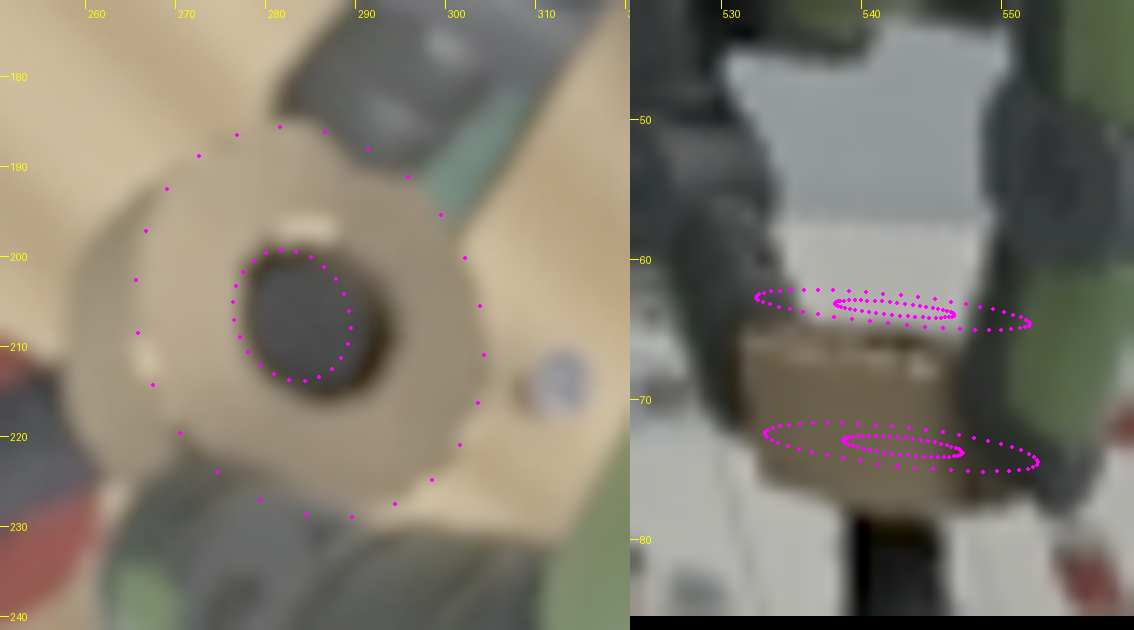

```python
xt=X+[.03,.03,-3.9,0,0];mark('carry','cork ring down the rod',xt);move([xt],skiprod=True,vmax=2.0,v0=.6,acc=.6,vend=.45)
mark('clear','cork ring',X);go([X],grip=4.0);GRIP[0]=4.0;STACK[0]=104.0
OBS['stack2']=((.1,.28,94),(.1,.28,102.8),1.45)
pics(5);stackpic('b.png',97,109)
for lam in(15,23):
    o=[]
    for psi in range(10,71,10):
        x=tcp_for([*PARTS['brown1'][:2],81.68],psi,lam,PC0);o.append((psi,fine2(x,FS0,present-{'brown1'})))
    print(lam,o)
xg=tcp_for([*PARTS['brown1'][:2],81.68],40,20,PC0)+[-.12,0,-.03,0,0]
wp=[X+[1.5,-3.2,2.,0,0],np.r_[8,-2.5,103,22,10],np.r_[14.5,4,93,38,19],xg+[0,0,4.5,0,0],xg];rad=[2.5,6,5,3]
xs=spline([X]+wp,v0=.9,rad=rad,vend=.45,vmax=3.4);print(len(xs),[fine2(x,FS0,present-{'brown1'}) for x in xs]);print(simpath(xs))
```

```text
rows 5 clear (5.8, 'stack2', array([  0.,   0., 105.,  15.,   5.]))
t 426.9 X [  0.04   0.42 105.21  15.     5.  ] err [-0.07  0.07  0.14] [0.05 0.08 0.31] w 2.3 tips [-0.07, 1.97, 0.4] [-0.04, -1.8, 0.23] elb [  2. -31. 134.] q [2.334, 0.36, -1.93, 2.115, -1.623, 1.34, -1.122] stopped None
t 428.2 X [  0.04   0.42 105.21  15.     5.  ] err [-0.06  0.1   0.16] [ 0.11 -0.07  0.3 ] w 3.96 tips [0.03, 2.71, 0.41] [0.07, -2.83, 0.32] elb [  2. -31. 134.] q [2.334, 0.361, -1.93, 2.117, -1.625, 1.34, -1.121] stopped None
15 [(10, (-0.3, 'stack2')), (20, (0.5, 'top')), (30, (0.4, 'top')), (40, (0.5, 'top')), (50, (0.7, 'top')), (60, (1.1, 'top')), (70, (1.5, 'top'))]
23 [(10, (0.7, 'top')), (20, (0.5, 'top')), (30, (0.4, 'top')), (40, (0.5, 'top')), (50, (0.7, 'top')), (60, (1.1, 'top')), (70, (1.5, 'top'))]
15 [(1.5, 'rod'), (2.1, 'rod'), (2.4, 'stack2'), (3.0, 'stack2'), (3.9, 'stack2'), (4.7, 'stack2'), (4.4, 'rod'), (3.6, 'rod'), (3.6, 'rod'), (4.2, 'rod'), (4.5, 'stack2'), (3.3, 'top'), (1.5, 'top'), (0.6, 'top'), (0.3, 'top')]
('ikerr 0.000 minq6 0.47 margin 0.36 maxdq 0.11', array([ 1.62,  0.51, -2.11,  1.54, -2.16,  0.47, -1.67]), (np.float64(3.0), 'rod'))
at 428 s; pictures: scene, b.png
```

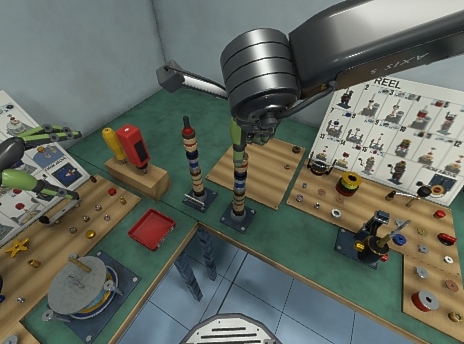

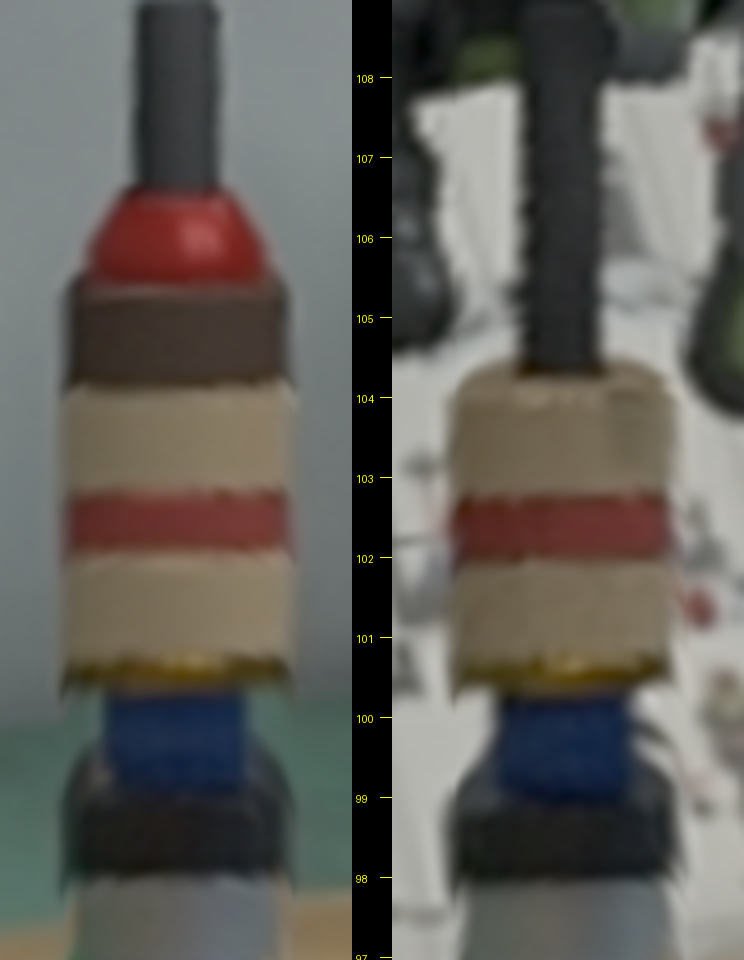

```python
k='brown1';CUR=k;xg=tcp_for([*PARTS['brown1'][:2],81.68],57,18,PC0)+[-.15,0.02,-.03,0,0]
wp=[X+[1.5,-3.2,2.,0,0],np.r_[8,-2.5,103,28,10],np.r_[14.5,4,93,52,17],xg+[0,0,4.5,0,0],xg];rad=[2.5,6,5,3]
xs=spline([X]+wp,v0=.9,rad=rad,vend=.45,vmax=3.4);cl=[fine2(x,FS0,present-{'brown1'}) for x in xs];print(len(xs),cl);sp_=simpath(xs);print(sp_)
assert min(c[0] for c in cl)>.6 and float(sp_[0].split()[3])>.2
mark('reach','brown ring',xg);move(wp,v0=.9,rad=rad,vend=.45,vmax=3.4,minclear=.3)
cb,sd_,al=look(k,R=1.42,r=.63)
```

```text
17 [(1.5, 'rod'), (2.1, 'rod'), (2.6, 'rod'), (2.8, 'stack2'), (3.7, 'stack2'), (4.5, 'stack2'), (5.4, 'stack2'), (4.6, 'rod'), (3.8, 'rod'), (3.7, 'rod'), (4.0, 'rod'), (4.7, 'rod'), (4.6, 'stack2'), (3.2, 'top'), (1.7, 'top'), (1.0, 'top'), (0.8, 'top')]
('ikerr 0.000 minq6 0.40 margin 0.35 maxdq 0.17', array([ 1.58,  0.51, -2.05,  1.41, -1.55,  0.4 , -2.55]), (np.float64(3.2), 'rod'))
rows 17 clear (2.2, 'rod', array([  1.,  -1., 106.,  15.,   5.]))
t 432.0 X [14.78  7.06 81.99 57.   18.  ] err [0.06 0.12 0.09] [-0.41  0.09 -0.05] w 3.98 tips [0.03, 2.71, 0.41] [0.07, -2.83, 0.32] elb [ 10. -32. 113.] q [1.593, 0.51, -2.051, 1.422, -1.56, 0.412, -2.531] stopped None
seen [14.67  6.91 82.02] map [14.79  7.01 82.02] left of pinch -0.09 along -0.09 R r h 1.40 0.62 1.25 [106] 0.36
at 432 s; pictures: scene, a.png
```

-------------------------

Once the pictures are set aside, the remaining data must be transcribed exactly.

```python
xt=X+[.03,.03,-3.9,0,0];mark('carry','cork ring down the rod',xt);move([xt],skiprod=True,vmax=2.0,v0=.6,acc=.6,vend=.45)
mark('clear','cork ring',X);go([X],grip=4.0);GRIP[0]=4.0;STACK[0]=104.0
OBS['stack2']=((.1,.28,94),(.1,.28,102.8),1.45)
pics(5);stackpic('b.png',97,109)
for lam in(15,23):
    o=[]
    for psi in range(10,71,10):
        x=tcp_for([*PARTS['brown1'][:2],81.68],psi,lam,PC0);o.append((psi,fine2(x,FS0,present-{'brown1'})))
    print(lam,o)
xg=tcp_for([*PARTS['brown1'][:2],81.68],40,20,PC0)+[-.12,0,-.03,0,0]
wp=[X+[1.5,-3.2,2.,0,0],np.r_[8,-2.5,103,22,10],np.r_[14.5,4,93,38,19],xg+[0,0,4.5,0,0],xg];rad=[2.5,6,5,3]
xs=spline([X]+wp,v0=.9,rad=rad,vend=.45,vmax=3.4);print(len(xs),[fine2(x,FS0,present-{'brown1'}) for x in xs]);print(simpath(xs))
```

```text
rows 5 clear (5.8, 'stack2', array([  0.,   0., 105.,  15.,   5.]))
t 426.9 X [  0.04   0.42 105.21  15.     5.  ] err [-0.07  0.07  0.14] [0.05 0.08 0.31] w 2.3 tips [-0.07, 1.97, 0.4] [-0.04, -1.8, 0.23] elb [  2. -31. 134.] q [2.334, 0.36, -1.93, 2.115, -1.623, 1.34, -1.122] stopped None
t 428.2 X [  0.04   0.42 105.21  15.     5.  ] err [-0.06  0.1   0.16] [ 0.11 -0.07  0.3 ] w 3.96 tips [0.03, 2.71, 0.41] [0.07, -2.83, 0.32] elb [  2. -31. 134.] q [2.334, 0.361, -1.93, 2.117, -1.625, 1.34, -1.121] stopped None
15 [(10, (-0.3, 'stack2')), (20, (0.5, 'top')), (30, (0.4, 'top')), (40, (0.5, 'top')), (50, (0.7, 'top')), (60, (1.1, 'top')), (70, (1.5, 'top'))]
23 [(10, (0.7, 'top')), (20, (0.5, 'top')), (30, (0.4, 'top')), (40, (0.5, 'top')), (50, (0.7, 'top')), (60, (1.1, 'top')), (70, (1.5, 'top'))]
15 [(1.5, 'rod'), (2.1, 'rod'), (2.4, 'stack2'), (3.0, 'stack2'), (3.9, 'stack2'), (4.7, 'stack2'), (4.4, 'rod'), (3.6, 'rod'), (3.6, 'rod'), (4.2, 'rod'), (4.5, 'stack2'), (3.3, 'top'), (1.5, 'top'), (0.6, 'top'), (0.3, 'top')]
('ikerr 0.000 minq6 0.47 margin 0.36 maxdq 0.11', array([ 1.62,  0.51, -2.11,  1.54, -2.16,  0.47, -1.67]), (np.float64(3.0), 'rod'))
at 428 s; pictures: scene, b.png
```



```python
k='brown1';CUR=k;xg=tcp_for([*PARTS['brown1'][:2],81.68],57,18,PC0)+[-.15,0.02,-.03,0,0]
wp=[X+[1.5,-3.2,2.,0,0],np.r_[8,-2.5,103,28,10],np.r_[14.5,4,93,52,17],xg+[0,0,4.5,0,0],xg];rad=[2.5,6,5,3]
xs=spline([X]+wp,v0=.9,rad=rad,vend=.45,vmax=3.4);cl=[fine2(x,FS0,present-{'brown1'}) for x in xs];print(len(xs),cl);sp_=simpath(xs);print(sp_)
assert min(c[0] for c in cl)>.6 and float(sp_[0].split()[3])>.2
mark('reach','brown ring',xg);move(wp,v0=.9,rad=rad,vend=.45,vmax=3.4,minclear=.3)
cb,sd_,al=look(k,R=1.42,r=.63)
```

```text
17 [(1.5, 'rod'), (2.1, 'rod'), (2.6, 'rod'), (2.8, 'stack2'), (3.7, 'stack2'), (4.5, 'stack2'), (5.4, 'stack2'), (4.6, 'rod'), (3.8, 'rod'), (3.7, 'rod'), (4.0, 'rod'), (4.7, 'rod'), (4.6, 'stack2'), (3.2, 'top'), (1.7, 'top'), (1.0, 'top'), (0.8, 'top')]
('ikerr 0.000 minq6 0.40 margin 0.35 maxdq 0.17', array([ 1.58,  0.51, -2.05,  1.41, -1.55,  0.4 , -2.55]), (np.float64(3.2), 'rod'))
rows 17 clear (2.2, 'rod', array([  1.,  -1., 106.,  15.,   5.]))
t 432.0 X [14.78  7.06 81.99 57.   18.  ] err [0.06 0.12 0.09] [-0.41  0.09 -0.05] w 3.98 tips [0.03, 2.71, 0.41] [0.07, -2.83, 0.32] elb [ 10. -32. 113.] q [1.593, 0.51, -2.051, 1.422, -1.56, 0.412, -2.531] stopped None
seen [14.67  6.91 82.02] map [14.79  7.01 82.02] left of pinch -0.09 along -0.09 R r h 1.40 0.62 1.25 [106] 0.36
at 432 s; pictures: scene, a.png
```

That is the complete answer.